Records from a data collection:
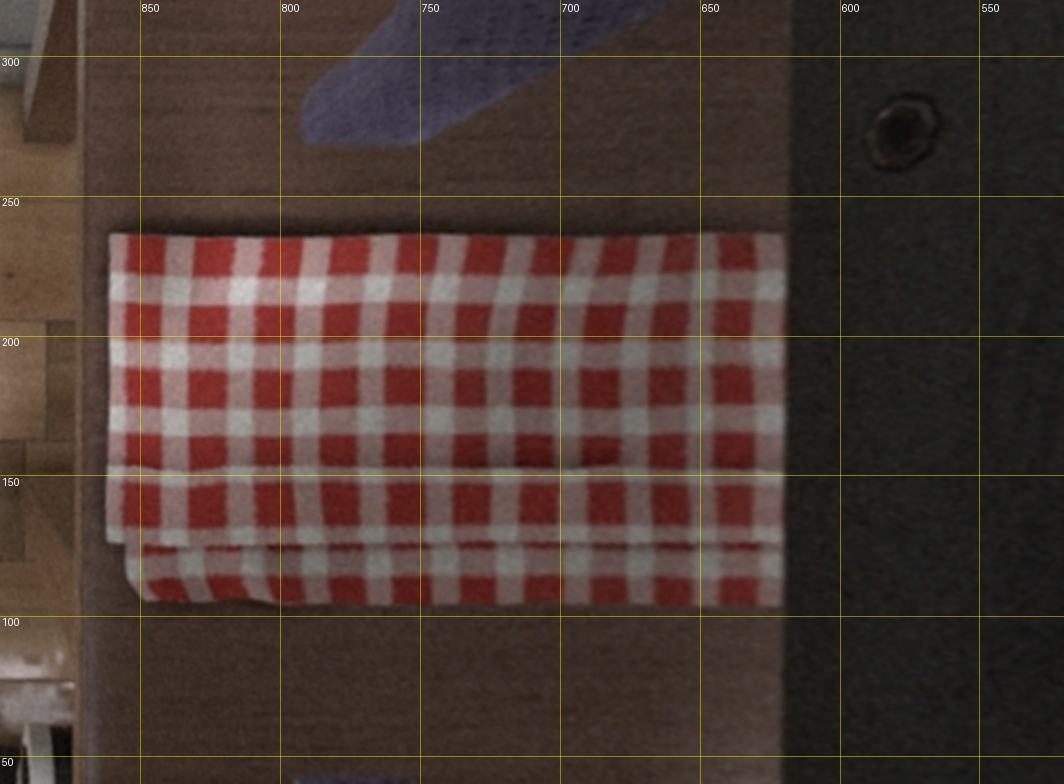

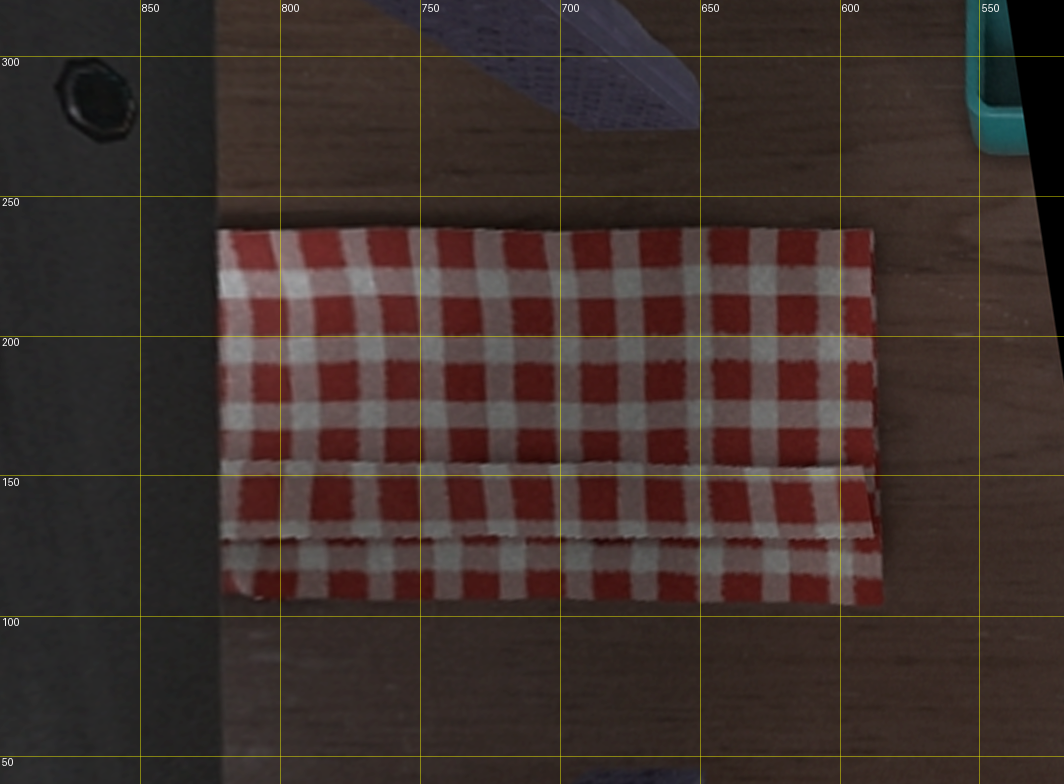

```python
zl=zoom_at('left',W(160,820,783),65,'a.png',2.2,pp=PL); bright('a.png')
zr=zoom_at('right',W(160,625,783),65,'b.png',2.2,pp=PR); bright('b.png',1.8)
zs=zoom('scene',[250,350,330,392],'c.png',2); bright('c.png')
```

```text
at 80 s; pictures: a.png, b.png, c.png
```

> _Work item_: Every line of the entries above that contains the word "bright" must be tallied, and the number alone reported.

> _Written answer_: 3